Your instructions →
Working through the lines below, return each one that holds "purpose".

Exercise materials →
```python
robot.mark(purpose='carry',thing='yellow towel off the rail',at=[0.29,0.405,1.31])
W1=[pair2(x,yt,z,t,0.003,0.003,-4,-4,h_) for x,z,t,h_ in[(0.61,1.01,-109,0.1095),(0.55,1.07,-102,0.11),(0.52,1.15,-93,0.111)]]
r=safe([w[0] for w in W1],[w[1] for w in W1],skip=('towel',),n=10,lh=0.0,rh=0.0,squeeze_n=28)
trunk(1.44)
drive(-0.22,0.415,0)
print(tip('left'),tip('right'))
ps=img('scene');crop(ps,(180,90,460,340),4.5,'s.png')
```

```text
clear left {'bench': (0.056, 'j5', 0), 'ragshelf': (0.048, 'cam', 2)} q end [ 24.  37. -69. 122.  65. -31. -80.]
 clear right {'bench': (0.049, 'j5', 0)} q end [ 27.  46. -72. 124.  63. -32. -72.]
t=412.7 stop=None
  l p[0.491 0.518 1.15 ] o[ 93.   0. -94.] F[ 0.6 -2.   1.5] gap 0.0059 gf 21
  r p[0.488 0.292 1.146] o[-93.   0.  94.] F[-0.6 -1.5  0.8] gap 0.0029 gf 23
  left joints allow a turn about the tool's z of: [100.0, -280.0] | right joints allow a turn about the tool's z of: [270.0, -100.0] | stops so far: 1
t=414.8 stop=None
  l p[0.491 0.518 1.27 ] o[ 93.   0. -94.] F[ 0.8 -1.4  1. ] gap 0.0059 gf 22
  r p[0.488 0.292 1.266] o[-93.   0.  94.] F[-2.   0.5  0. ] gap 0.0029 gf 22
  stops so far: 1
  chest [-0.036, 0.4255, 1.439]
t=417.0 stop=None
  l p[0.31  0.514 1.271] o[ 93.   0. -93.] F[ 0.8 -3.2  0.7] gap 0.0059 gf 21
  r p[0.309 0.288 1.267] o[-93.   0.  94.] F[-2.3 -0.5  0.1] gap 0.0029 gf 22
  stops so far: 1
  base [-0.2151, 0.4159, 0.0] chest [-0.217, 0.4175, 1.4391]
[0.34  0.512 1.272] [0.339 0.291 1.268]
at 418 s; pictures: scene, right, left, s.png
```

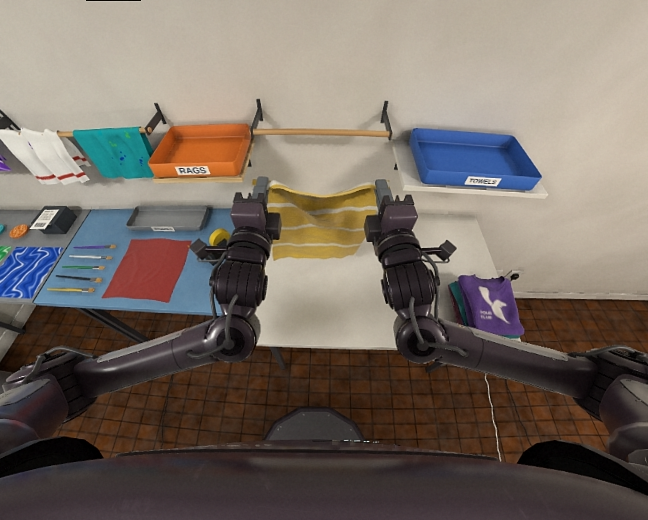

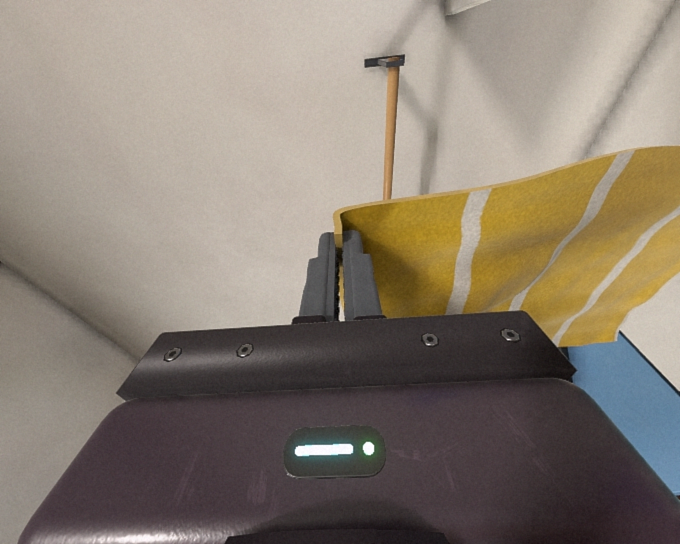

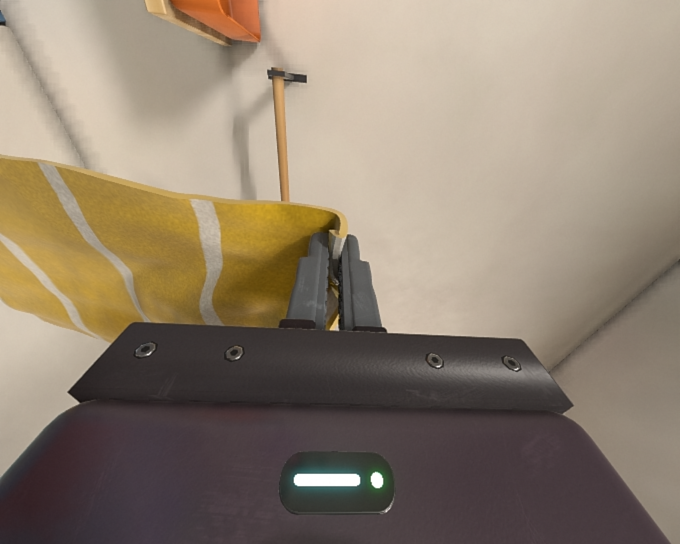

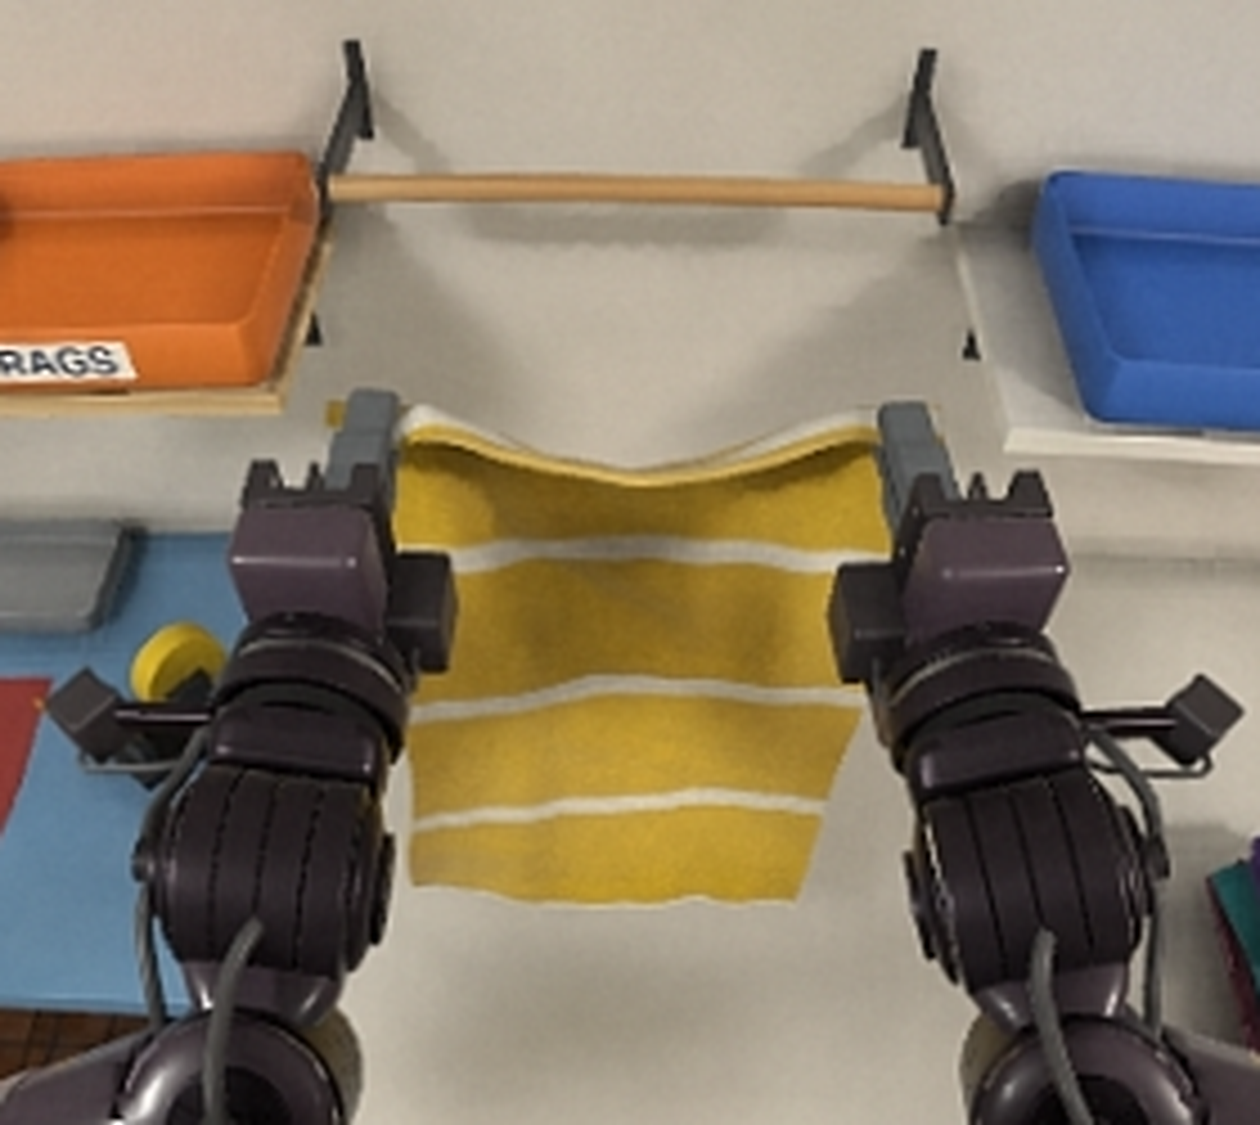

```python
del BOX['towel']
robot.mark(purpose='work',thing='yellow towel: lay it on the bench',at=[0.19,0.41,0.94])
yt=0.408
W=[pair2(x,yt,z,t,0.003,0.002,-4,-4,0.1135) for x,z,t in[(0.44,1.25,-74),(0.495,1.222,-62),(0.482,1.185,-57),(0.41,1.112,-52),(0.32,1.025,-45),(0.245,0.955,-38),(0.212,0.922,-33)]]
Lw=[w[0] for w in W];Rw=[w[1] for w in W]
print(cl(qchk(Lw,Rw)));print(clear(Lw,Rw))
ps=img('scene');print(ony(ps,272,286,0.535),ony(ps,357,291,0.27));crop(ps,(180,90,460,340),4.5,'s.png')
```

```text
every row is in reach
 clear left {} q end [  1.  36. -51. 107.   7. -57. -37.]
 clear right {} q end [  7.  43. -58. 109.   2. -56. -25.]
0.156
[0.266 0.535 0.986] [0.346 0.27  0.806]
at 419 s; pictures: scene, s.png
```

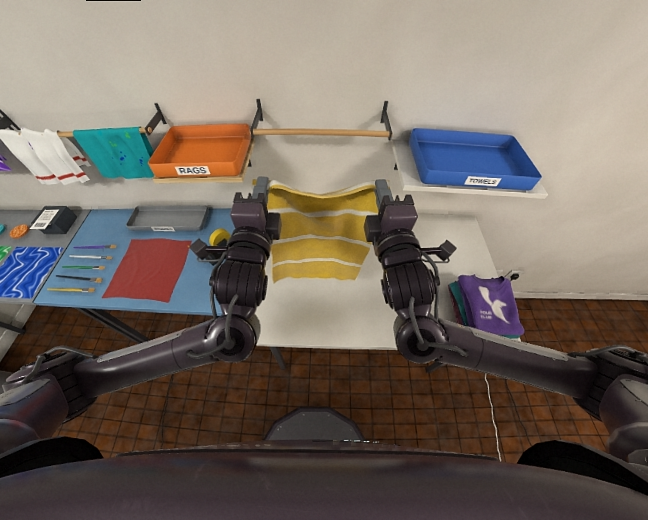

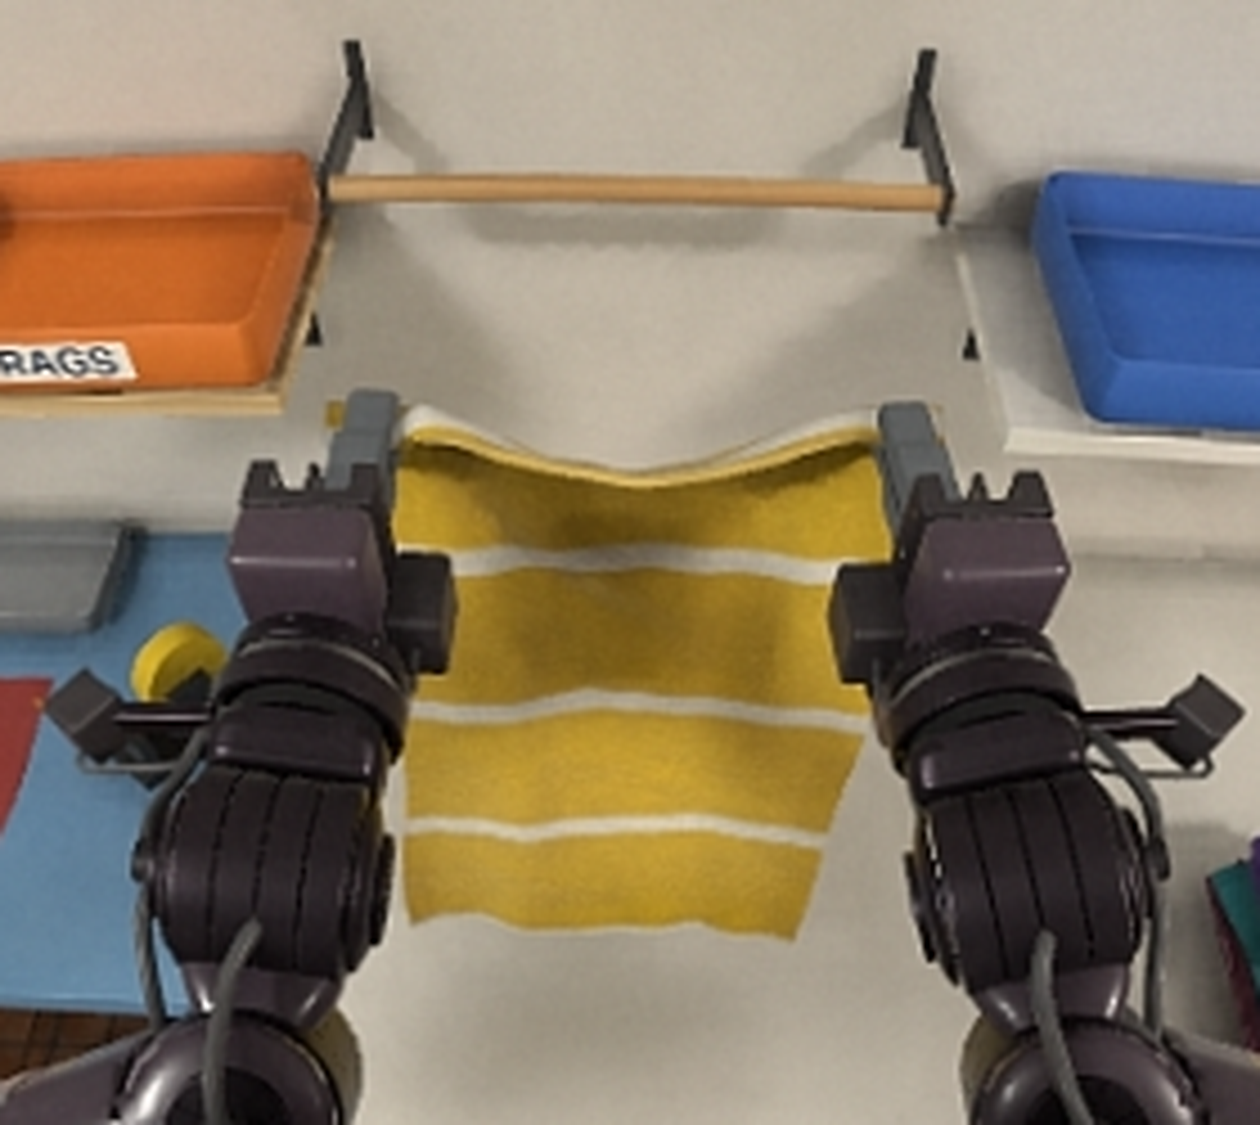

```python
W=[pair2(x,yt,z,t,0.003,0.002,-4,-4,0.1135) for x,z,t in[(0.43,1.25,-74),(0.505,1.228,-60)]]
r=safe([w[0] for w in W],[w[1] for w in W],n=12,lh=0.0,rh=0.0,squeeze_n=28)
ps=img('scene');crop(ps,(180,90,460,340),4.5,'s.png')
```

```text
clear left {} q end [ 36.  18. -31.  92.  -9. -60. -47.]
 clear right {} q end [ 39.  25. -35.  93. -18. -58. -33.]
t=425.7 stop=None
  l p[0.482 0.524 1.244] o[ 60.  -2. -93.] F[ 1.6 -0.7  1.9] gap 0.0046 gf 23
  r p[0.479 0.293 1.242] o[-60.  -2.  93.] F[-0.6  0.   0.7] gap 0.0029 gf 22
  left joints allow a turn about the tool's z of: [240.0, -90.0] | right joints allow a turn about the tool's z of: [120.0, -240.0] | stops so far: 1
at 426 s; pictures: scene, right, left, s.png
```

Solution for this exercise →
robot.mark(purpose='carry',thing='yellow towel off the rail',at=[0.29,0.405,1.31])
robot.mark(purpose='work',thing='yellow towel: lay it on the bench',at=[0.19,0.41,0.94])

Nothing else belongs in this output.